The overnight slide below confluence support near mid-151.00s was seen as a key trigger for bearish traders and prompted some follow-through selling on Tuesday. The mentioned region comprised of over two-week-old ascending trend-line and 100-hour SMA, which should now act as a key pivotal point for short-term traders.
Meanwhile, RSI (14) on the 1-hourly chart is already flashing slightly oversold conditions. Moreover, oscillators on the 4-hourly chart are still holding in the bullish territory and have eased from the overbought zone on the daily chart. This, in turn, supports prospects for the emergence of some dip-buying at lower levels.
Hence, it will be prudent to wait for some follow-through selling before confirming that the GBP/JPY cross has topped out and positioning for any meaningful corrective slide. The 200-hour SMA, around the 150.90-85 region, might protect the immediate downside, which if broken should pave the way for additional weakness.
The GBP/JPY cross might then accelerate the downfall towards challenging the key 150.00 psychological mark. The momentum could further get extended towards the next relevant support near the 149.70-65 horizontal zone.
On the flip side, the mentioned confluence support breakpoint now seems to act as immediate strong resistance. This is closely followed by the recent daily closing highs near the 150.70-80 region. A sustained move beyond will negate any near-term bearish bias and set the stage for an extension of the recent strong upward trajectory.

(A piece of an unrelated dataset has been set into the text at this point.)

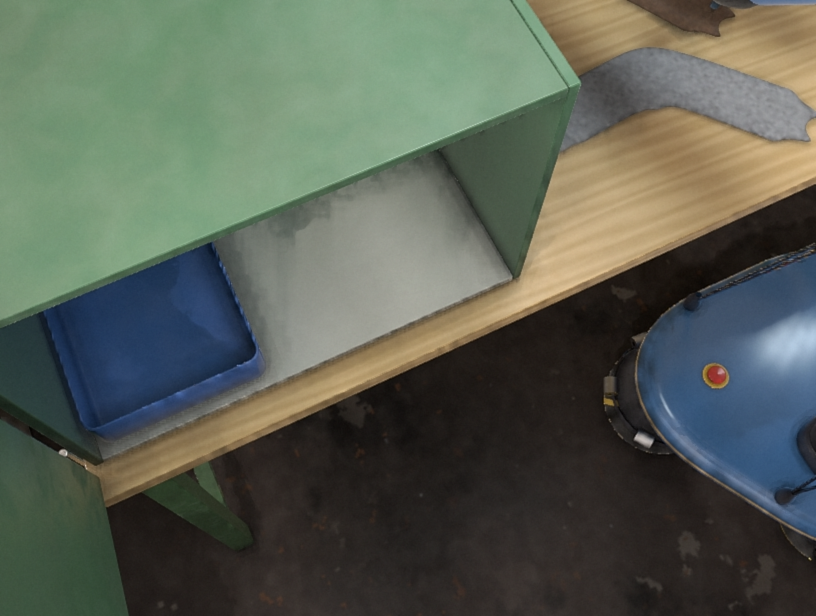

5) USD/JPY Consolidates Above 109.00 Mark, US Retail Sales Eyed For Fresh Impetus
The USD/JPY pair consolidated its recent strong gains to multi-month tops and remained confined in a range, comfortably above the 109.00 mark through the first half of the European session.

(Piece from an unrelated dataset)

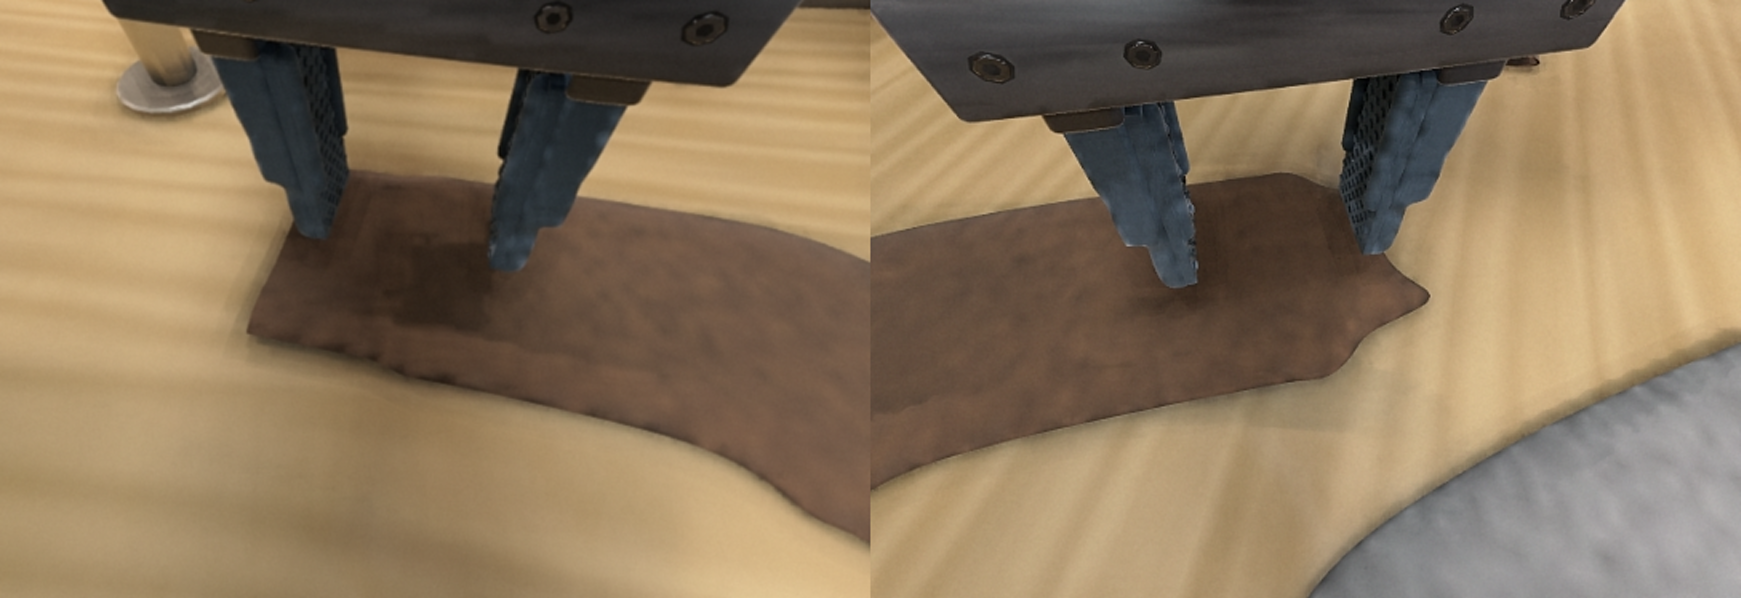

Following the recent strong positive move of around 450 pips, investors now seemed to have moved on the sidelines and await fresh catalysts from this week’s key central bank events. The Fed will announce its policy decision on Wednesday and the BoJ is scheduled to meet on Friday.
In the meantime, a combination of diverging factors failed to provide any meaningful impetus and led to a subdued/range-bound price action on Tuesday. The prevalent cautious mood extended some support to the Japanese yen and kept a lid on any meaningful upside for the USD/JPY pair.
The suspension of the Oxford/AstraZeneca coronavirus vaccine in several European nations acted as a headwind for perceived riskier assets. Spain, Germany, France, and Italy temporarily halted the rollout of the COVID-19 vaccine on the back of reports of possible serious side effects.
On the other hand, the prospects for a relatively faster US economic recovery from the pandemic continued underpinning the US dollar and helped limit the downside for the USD/JPY pair. The upbeat US economic outlook was further bolstered by the passage of a massive stimulus package.
Meanwhile, the reflation trade has been fueling speculation about an uptick in US inflation and raised doubts that the Fed would retain ultra-low interest rates for a longer period. Hence, the outcome of a two-day FOMC meeting will help determine the USD/JPY pair’s near-term trajectory.
Traders now look forward to the release of the US monthly Retail Sales data. Apart from this, the US bond yields will influence the USD price dynamics. This, along with the broader market risk sentiment, might produce some short-term trading opportunities around the USD/JPY pair.